Projeto do vereador Breno Mendes cria rede integrada de resposta rápida e transforma comoção em política pública efetiva
Poucos dias após o assassinato brutal da professora Juliana Mattos, crime que chocou Rondônia e reacendeu o debate sobre a escalada da violência contra mulheres, a Câmara Municipal de Porto Velho aprovou um projeto de lei que busca atacar o problema antes que ele termine em tragédia. De autoria do vereador Breno Mendes, o texto institui o Protocolo Municipal de Prevenção ao Feminicídio – Protocolo Juliana Mattos, criando uma estrutura permanente de atuação integrada entre os órgãos públicos.
Segundo o autor, a proposta rompe com medidas meramente simbólicas e estabelece procedimentos operacionais obrigatórios, com resposta rápida e coordenação entre as áreas de assistência social, saúde, educação e segurança pública.
“A proposta deixa de lado ações simbólicas e cria mecanismos reais para impedir que ameaças evoluam para o feminicídio”, destacou Breno Mendes.
Rede integrada e resposta antes da tragédia
O protocolo aprovado prevê uma série de medidas práticas, entre elas triagem e classificação de risco, plano individual de segurança para vítimas, encaminhamento imediato aos órgãos competentes, além da adoção de protocolos obrigatórios em escolas e universidades, canais de denúncia e acolhimento, capacitação contínua de servidores públicos e a criação de um Comitê Intersetorial Permanente.
O texto também institui o Selo “Instituição Parceira Contra o Feminicídio”, voltado a órgãos e entidades que adotem práticas efetivas de prevenção, e cria o Dia Municipal de Combate ao Feminicídio, fixado em 6 de fevereiro, data do crime que vitimou a professora Juliana Mattos em seu local de trabalho.
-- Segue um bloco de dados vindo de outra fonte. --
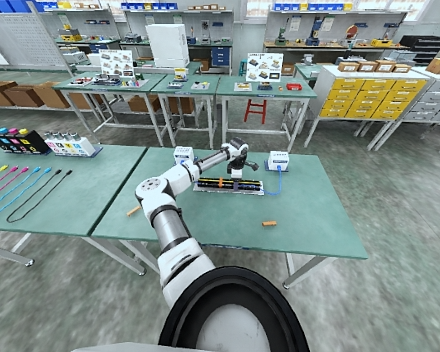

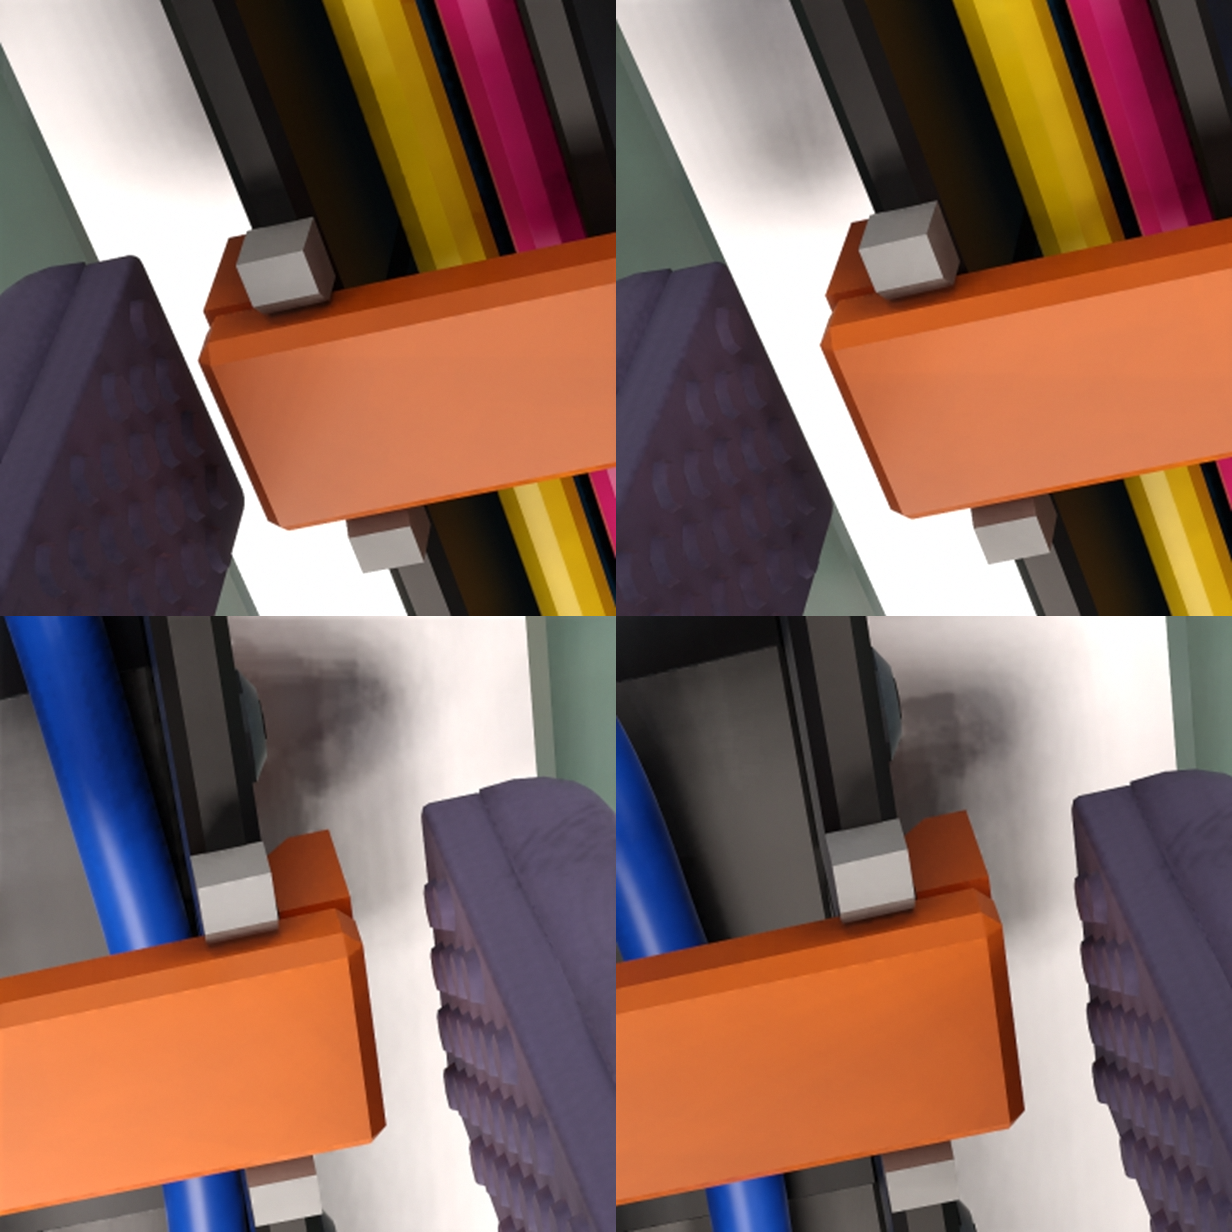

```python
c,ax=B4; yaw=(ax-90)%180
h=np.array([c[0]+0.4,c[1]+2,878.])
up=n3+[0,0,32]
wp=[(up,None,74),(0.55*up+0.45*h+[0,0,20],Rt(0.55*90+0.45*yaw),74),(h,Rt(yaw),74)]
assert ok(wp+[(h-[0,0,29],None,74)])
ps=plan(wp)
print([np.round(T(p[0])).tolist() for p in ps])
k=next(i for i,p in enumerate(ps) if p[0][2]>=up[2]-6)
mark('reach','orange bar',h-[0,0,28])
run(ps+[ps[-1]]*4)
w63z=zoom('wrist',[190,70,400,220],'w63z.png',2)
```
Combate à desarticulação institucional
Para Breno Mendes, o principal foco do protocolo é enfrentar um problema histórico: a falta de coordenação entre os órgãos públicos. “Não adianta lamentar depois. Se o poder público não agir antes, a violência escala e termina em morte. O Protocolo Juliana Mattos organiza a rede, cria responsabilidade clara e obriga o município a responder rápido. É prevenção real, não discurso”, afirmou.
O vereador ressaltou ainda que a iniciativa cria uma espécie de blindagem institucional preventiva, ao estabelecer deveres claros, fluxos de atendimento e responsabilização do poder público. “O protocolo busca corrigir justamente esse ponto crítico. Porto Velho pode se tornar um dos primeiros municípios do país a adotar uma política municipal integrada e específica de prevenção ao feminicídio, saindo da comoção para a execução prática”, concluiu.
A aprovação da lei representa um marco no enfrentamento à violência contra a mulher na capital rondoniense, ao transformar indignação social em política pública estruturada e permanente.